Mr. Davenport's playful explanation for his technique was, "You get up in the morning and you've got Keats' 'Odes' to take some sophomores through, and you've got a chapter of 'Ulysses' for your graduate students, and the mind gets in the habit of finding cross-references among subjects," he told an interviewer for the periodical Vort in 1976.

But critics saw the deeper point to his fiction. Hilton Kramer, in The New York Times Book Review, wrote of Davenport's conception of the short-story form: "He has given it some of the intellectual density of the learned essay, some of the lyric concision of the modern poem - some of its difficulty too - and a structure that often resembles a film documentary. The result is a tour de force that adds something new to the art of fiction."

In 1974, his story "Robot" won a third prize in the O. Henry Awards, and in 1981 he won the Morton Douwen Zabel award for fiction from the American Academy and Institute of Arts and Letters.

Guy Mattison Davenport Jr. was born in Anderson, S.C., on Nov. 23, 1927, the younger child of Guy Mattison Davenport, a Railway Express agent, and Marie Fant Davenport. An older sister, Gloria Williamson of Anderson, survives him, in addition to Ms. Cox.

In 1944, Mr. Davenport quit high school to study art at Duke University. He eventually majored in classics and English literature, and won a Rhodes Scholarship in 1948. At Merton College, Oxford, he wrote the first thesis on Joyce to be accepted by the university, received a degree in literature in 1950, and returned to the United States.

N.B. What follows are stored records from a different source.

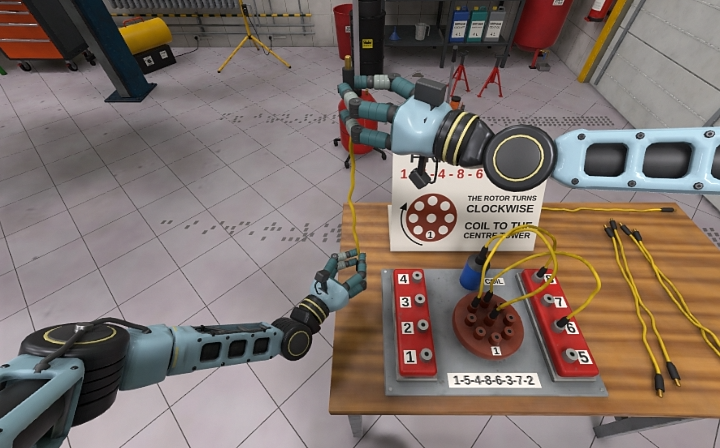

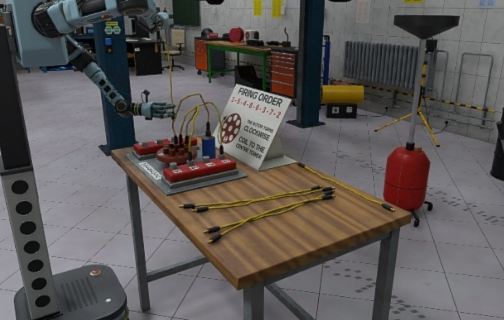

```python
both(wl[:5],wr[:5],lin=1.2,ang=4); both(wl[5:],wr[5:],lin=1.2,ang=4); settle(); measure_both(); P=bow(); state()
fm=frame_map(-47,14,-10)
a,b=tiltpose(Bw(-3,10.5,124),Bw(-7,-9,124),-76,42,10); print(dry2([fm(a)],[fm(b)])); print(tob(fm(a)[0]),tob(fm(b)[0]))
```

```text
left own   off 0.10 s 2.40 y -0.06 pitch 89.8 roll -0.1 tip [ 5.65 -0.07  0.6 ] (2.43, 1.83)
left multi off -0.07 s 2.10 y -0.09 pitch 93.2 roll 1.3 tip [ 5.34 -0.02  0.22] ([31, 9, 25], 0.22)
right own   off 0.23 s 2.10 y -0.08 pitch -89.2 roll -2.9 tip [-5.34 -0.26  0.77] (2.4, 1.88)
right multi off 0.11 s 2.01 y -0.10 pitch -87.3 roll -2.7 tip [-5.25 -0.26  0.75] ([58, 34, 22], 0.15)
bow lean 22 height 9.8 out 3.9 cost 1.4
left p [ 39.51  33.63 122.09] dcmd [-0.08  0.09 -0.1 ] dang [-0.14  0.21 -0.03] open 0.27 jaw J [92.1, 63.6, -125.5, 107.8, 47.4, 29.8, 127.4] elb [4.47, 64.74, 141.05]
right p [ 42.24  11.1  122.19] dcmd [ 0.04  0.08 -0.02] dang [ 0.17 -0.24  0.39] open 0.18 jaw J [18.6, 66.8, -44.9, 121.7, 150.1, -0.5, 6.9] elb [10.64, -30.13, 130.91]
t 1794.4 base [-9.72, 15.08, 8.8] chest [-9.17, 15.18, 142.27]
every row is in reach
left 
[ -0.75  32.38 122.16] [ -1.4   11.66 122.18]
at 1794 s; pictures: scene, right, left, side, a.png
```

After serving from 1950 to 1952 in the Army's 18th Airborne Corps he taught at Washington University in St. Louis. A meeting with Pound in 1952 solidified his interest in modern literature and led him to take a doctorate at Harvard, where he wrote his thesis on Pound's "Cantos," which helped to highlight Pound's poetic achievement in the face of his mental problems and support of fascism.

After teaching at Haverford College from 1961 to 1963, he joined the University of Kentucky faculty, where he remained until he retired in 1991, after winning the MacArthur grant with its award of $365,000.

In 1963, he published his first book, "The Intelligence of Louis Agassiz: A Specimen Book of Scientific Writings" (Beacon), a study of a Harvard University natural philosopher. There followed some four dozen books, among them, in addition to the stories, the novel "Bicycle Rider" (1985), books on art, and even several works he illustrated, including Hugh Kenner's "Counterfeiters."

"He was an unqualified genius, so he talked over everybody's head," Erik Reece, a former student, a friend, the author of a book on Mr. Davenport's visual art and now a lecturer in Kentucky's English department, told The Louisville Courier-Journal, "but in a way that made you want to get to where he was."